A conquista de uma situação de liberdade real e plena para o exercício integral e social de todas as potencialidades humanas, na sua forma mais plural, não surgirá de um curso “natural” de “progresso humano”, do qual o capitalismo seria a atual expressão. Pelo contrário, pressupõe, a superação de qualquer ordem social governada por forças alheias à realização humana. Requer a ruptura radical com a alienação, como condição necessária.

Dito em termos mais concretos, requer a destruição de toda a organização social capitalista, e sua substituição por uma forma social onde estejam presentes as condições materiais para a realização da identidade não apenas no âmbito privado, limitado pelos recursos materiais duramente ganhos por alguns e pelas estruturas sociais ao redor, mas enquanto parte em pleno direito da sociedade como um todo. Para pôr a organização da sociedade em função da pluralidade humana, é condição inadiável pôr a produção, em função da qual se organiza a sociedade, também sob controle da própria sociedade.

A realização deste objetivo tem como tarefa imperativa a luta socialista, entendida como luta de todos os setores explorados e oprimidos, contra os capitalistas e toda sua sociedade. A experiência histórica mostra riquíssimos exemplos de como a tomada do poder e o controle da produção pelos trabalhadores representou enormes avanços para os setores oprimidos, com a libertação de opressões históricas e a devastação de estruturas culturais seculares.

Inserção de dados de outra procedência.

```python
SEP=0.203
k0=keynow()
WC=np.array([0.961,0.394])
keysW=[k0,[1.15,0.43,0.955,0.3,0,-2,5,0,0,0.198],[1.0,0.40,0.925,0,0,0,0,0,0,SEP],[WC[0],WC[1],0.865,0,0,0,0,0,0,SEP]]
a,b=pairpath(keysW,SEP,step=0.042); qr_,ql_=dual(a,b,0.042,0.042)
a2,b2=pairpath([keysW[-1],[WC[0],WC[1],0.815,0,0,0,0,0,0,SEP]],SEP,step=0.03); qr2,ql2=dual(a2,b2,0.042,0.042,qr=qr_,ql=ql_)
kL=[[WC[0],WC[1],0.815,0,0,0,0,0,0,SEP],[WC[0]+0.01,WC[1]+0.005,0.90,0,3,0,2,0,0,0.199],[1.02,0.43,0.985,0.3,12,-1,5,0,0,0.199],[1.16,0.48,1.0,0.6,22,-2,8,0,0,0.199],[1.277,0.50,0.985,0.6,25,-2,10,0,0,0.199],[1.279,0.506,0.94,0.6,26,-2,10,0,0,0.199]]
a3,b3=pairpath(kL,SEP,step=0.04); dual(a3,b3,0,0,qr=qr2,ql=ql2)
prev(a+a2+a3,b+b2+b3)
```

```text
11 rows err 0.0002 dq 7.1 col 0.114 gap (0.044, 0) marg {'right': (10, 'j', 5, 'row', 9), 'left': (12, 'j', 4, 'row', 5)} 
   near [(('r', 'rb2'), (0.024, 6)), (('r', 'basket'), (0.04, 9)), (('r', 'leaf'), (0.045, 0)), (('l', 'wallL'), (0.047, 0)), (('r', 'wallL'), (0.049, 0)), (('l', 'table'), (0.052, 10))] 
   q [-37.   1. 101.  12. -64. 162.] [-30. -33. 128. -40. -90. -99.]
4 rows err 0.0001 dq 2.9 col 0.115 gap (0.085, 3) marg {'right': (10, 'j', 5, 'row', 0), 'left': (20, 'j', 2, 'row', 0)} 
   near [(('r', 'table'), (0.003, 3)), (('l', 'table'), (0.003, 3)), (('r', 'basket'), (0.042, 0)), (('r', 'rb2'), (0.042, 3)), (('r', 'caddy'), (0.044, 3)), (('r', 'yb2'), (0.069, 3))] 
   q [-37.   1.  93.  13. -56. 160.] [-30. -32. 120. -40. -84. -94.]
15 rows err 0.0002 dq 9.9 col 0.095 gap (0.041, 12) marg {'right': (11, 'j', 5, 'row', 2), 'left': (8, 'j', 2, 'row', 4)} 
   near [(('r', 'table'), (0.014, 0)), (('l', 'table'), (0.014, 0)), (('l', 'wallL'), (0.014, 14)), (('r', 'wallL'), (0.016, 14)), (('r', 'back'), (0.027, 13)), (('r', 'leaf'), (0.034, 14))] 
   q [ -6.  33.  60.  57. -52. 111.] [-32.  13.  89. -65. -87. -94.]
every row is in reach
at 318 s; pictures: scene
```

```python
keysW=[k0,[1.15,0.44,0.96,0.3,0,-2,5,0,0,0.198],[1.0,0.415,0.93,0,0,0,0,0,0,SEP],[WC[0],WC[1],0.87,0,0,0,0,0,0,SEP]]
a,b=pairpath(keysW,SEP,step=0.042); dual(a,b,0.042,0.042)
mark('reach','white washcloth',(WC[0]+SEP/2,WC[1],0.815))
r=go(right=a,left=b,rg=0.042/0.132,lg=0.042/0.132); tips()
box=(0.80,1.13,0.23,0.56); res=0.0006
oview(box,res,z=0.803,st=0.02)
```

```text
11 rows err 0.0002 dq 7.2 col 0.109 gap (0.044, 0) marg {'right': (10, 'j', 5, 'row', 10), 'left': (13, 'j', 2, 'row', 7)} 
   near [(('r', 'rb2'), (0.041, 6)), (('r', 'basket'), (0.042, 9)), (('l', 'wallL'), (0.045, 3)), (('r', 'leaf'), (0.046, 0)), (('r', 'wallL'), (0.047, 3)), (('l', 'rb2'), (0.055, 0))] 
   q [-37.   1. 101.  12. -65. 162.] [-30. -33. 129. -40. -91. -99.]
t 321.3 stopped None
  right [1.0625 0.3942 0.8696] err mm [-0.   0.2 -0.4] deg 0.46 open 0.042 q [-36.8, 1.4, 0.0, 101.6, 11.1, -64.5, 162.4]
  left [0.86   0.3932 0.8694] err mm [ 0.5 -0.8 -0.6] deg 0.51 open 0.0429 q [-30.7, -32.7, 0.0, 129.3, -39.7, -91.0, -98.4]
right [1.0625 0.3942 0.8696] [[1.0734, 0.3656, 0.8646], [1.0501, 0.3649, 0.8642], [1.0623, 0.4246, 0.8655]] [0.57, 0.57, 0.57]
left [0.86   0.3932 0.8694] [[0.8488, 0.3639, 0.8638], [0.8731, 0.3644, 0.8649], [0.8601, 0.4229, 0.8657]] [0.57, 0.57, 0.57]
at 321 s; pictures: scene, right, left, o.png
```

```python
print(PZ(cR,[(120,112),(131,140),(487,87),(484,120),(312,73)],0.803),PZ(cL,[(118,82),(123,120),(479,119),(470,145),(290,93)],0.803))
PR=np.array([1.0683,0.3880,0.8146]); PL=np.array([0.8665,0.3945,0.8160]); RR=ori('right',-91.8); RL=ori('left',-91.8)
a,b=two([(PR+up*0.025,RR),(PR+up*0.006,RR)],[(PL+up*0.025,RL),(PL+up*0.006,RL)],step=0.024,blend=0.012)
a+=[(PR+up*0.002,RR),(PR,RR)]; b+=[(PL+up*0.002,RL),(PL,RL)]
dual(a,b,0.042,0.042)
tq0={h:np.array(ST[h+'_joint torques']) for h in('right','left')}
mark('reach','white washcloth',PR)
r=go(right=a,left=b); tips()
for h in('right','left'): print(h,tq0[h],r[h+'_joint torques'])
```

Na trilha desse legado histórico, toma centralidade a concepção do revolucionário russo León Trótski de Revolução Permanente [13]. A teoria-programa desenvolvida pelo fundador do Exército Vermelho não nos aponta apenas um caminho para a transição revolucionária ao socialismo e à revolução internacional. Descreve, também, os saltos de consciência que podem ser dados pelas massas quando tomam em suas próprias mãos a tarefa de superar as opressões engendradas pelo sistema e construir um mundo novo. A superação da alienação enquanto processo permamente, mediado pela práxis dos trabalhadores em luta é uma chave indispensável para entender como, no início do século XX, um país com uma esmagadora maioria de camponeses analfabetos, muitos dos quais tinham passado parte de sua vida em regimes de servidão, saltou em pouco anos para descriminalizar o aborto, a homossexualidade (sendo, inclusive, um dos primeiros países do mundo a fazê-lo) e estabelecer igualdade legal para mulheres, facilidades para o divórcio, e tantas outras conquistas pelas quais, nos países capitalistas, se luta até hoje [14]. Seguindo a trilha do que era, também, a concepção de Lênin sobre a educação na sociedade de transição, a Revolução Permanente nos aponta precisamente rumo à perspectiva de que - longe de esperar “novos homens” para que estes, libertos previamente de seus preconceitos, impulsionem o “progresso da humanidade”, mas igualmente longe de qualquer concepção que considere capaz lutar contra a sociedade burguesa sem ir de encontro aos preconceitos na consciência dos trabalhadores (preconceitos esses que têm um papel tão essencial na manutenção do sistema) - descreve a superação concomitante da estrutura e superestrutura. Da alienação do pensamento no processo de luta contra a alienação material. Dos saltos da consciência refletindo e ao mesmo tempo impulsionando o movimento revolucionário. Eis uma perspectiva profundamente desafiadora, mas igualmente potente de enfrentamento a essa sociedade que não apenas não pode “superar” qualquer de seus “arcaísmos” de forma consequente, como os reproduz e fortalece.